Dear Editor: Re: Some humble wishes for Christmas, Our View, Burnaby NOW , Dec. 20. Wish number 2 is for “a real homeless shelter in Burnaby.

Dear Editor:

Re: Some humble wishes for Christmas, Our View, Burnaby NOW, Dec. 20. Wish number 2 is for “a real homeless shelter in Burnaby.”

When I did my nursing training, those with mental illness were treated and, if able to be helped to where they could live in the community, they were discharged with the necessary support. We did not have the tragedy of people not having a home nor the level of addictions we now do. The facility where I did my psychiatry now has services such as family practice, i.e. more population but reduced treatment for mental illness.

Homeless shelters for the vast majority of the homeless are as effective and humane as admitting someone with cancer into hospital but not providing surgery, chemotherapy or radiation.  The reason for the hospitalization is not treated as the reason for so much homelessness is untreated mental illness.

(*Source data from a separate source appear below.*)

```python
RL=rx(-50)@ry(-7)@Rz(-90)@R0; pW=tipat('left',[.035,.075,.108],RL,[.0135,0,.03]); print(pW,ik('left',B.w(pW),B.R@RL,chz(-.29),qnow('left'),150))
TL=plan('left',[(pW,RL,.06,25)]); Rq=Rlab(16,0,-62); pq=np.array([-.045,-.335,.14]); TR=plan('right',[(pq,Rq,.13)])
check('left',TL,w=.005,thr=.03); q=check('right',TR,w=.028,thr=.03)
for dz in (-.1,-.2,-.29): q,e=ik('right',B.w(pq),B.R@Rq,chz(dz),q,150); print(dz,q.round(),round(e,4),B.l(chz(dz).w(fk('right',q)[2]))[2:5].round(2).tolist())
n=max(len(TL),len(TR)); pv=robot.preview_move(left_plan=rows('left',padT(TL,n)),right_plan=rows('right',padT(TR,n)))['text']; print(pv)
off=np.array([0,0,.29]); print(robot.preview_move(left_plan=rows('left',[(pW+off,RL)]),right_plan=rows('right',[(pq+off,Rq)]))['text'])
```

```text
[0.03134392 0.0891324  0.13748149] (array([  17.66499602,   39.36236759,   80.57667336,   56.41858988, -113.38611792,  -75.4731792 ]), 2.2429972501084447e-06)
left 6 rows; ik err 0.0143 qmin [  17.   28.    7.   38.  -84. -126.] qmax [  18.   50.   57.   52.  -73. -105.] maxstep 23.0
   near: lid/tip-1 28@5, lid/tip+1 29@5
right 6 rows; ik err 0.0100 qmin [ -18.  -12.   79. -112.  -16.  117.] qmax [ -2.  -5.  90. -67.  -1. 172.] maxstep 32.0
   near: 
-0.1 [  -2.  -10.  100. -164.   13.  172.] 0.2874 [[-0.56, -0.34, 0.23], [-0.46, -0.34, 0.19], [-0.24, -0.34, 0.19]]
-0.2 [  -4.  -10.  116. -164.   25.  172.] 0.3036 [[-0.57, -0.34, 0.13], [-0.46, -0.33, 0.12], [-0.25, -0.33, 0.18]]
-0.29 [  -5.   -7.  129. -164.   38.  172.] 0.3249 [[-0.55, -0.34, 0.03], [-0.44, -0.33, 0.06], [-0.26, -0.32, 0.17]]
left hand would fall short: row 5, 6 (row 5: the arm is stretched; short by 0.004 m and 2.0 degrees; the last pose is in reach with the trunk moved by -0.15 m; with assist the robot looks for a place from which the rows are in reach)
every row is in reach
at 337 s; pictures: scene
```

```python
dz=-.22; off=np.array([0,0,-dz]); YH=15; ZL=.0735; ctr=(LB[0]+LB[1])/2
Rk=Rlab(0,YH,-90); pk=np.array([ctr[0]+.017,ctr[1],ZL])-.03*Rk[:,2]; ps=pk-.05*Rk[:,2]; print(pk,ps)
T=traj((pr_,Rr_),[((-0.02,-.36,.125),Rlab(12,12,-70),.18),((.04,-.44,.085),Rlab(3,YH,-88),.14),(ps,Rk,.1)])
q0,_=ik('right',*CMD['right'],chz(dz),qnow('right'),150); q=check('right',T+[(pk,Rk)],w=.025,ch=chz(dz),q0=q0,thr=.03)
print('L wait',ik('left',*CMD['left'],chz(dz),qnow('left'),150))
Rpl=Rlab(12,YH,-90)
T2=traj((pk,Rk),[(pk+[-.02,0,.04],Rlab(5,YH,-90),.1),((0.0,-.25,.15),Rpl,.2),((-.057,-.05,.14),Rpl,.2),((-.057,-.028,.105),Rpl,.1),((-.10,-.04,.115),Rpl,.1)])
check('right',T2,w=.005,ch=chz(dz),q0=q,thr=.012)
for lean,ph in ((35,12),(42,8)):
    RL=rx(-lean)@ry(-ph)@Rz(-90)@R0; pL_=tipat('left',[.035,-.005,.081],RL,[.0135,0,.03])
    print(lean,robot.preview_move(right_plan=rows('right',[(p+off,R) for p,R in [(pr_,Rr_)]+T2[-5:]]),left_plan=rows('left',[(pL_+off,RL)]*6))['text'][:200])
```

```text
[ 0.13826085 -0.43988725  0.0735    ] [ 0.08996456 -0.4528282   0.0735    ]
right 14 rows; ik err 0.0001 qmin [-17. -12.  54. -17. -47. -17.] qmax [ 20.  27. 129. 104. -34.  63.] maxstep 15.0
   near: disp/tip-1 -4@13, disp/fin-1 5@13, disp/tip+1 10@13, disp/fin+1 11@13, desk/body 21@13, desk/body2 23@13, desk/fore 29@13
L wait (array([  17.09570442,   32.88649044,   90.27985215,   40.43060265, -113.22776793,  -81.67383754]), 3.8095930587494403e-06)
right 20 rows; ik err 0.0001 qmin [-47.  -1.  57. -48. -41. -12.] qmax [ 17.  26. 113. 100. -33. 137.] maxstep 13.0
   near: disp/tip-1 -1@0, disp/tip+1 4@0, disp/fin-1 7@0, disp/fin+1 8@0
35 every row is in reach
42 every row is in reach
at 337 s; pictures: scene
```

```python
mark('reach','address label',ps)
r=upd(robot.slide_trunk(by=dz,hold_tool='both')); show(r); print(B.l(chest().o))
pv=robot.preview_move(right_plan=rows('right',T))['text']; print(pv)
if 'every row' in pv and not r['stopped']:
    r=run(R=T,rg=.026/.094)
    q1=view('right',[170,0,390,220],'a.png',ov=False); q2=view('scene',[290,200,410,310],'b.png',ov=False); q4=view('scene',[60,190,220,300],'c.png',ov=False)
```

Sending someone from a homeless shelter out in the morning despite whatever the weather might be, without food or the funds to eat and to the “candy men” drug dealer parasites who will know where their “customers” have been overnight is not caring for the homeless. They might be “out of sight, out of mind,” and some in the community might feel something good has been done for the homeless, but shelters are like Band-Aids over infected wounds. They have not taken care of the cause. The Vancouver Downtown Eastside, Whalley and other areas where there are homeless shelters are tragic proof of how inhumane homeless shelters alone are for those struggling with untreated mental illness and addictions, with some addictions being the result of people self-medicating in an effort to numb the pain of untreated mental illness.

Many of us are looking with great hope to our provincial government’s Ministry of Mental Health and Addictions and to other resources to provide adequate, accessible, effective treatment for those suffering with mental illness and addictions and also accessible, affordable housing, which we also look to our federal government to provide.